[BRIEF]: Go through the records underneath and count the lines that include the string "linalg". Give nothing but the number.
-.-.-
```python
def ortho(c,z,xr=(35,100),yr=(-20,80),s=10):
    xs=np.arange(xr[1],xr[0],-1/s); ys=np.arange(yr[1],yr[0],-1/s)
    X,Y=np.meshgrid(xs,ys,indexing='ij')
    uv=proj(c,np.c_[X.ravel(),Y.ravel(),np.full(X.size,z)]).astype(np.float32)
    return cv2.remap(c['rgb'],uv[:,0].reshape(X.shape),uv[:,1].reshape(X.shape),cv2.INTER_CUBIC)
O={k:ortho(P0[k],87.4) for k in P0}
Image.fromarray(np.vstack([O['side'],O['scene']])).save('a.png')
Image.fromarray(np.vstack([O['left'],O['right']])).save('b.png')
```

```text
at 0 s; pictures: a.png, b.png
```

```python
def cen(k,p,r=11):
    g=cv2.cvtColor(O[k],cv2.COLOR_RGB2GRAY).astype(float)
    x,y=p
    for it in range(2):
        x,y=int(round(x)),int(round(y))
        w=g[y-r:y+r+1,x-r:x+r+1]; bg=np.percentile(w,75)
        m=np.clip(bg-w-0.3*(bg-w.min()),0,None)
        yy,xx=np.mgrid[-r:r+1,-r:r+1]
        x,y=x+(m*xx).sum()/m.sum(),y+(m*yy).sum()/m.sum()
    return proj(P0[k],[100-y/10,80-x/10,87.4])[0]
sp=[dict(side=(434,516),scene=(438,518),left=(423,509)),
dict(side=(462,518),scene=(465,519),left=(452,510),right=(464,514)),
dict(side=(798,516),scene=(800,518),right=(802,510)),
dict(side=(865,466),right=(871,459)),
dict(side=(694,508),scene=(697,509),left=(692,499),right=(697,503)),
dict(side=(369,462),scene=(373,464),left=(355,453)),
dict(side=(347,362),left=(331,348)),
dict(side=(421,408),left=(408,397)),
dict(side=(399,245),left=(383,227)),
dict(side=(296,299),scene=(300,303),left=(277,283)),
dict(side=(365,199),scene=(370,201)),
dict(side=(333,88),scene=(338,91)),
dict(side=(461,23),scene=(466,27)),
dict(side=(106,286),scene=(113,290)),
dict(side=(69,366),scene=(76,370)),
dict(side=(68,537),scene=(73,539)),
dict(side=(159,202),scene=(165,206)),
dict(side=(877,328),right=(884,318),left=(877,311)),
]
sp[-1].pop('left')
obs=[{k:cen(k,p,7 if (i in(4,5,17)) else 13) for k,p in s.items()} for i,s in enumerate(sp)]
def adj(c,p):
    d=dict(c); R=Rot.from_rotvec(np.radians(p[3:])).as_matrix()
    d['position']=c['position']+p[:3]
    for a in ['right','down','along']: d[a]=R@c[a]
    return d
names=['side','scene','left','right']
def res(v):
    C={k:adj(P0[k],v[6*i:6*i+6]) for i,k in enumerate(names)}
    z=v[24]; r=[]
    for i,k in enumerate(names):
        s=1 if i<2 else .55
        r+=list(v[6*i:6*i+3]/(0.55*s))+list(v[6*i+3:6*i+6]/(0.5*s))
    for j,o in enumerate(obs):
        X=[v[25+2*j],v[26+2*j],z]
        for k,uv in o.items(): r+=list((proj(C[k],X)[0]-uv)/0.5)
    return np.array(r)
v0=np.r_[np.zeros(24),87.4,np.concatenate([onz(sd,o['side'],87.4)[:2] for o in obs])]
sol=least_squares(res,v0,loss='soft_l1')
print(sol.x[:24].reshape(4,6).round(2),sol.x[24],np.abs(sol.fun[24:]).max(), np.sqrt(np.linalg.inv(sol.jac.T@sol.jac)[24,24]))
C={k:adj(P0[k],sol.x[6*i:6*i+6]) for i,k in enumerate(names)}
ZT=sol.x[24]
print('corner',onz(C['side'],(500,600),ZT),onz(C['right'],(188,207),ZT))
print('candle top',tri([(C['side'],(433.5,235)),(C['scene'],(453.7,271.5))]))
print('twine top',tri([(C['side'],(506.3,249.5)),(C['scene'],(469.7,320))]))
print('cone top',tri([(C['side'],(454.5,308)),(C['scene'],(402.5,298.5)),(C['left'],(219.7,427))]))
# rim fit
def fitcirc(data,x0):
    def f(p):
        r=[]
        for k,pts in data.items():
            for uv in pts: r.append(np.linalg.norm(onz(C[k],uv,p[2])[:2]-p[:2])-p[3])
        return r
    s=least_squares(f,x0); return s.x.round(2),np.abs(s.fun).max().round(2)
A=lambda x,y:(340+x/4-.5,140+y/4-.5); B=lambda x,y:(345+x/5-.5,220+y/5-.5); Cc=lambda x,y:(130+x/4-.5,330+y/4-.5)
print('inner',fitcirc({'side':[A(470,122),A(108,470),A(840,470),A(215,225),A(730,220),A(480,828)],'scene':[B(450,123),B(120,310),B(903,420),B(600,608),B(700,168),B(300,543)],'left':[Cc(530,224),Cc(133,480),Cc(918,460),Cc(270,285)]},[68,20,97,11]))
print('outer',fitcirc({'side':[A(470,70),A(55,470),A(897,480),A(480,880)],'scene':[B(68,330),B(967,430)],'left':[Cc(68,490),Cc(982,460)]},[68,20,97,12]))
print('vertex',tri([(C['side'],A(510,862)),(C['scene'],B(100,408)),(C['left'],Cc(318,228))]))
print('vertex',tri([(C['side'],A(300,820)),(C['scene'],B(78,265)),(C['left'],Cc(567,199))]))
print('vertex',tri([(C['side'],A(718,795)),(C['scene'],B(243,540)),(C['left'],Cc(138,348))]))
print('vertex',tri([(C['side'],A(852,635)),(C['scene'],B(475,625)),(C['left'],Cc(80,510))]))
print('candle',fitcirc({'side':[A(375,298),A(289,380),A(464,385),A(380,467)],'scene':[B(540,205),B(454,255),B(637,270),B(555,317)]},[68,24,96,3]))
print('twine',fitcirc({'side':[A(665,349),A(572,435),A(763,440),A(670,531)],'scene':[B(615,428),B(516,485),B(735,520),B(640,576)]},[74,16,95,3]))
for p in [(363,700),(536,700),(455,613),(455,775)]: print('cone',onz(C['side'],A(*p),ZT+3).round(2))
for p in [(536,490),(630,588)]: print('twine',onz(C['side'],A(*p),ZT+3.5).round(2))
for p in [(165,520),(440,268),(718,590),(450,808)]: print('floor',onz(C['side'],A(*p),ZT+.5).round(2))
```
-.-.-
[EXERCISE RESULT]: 2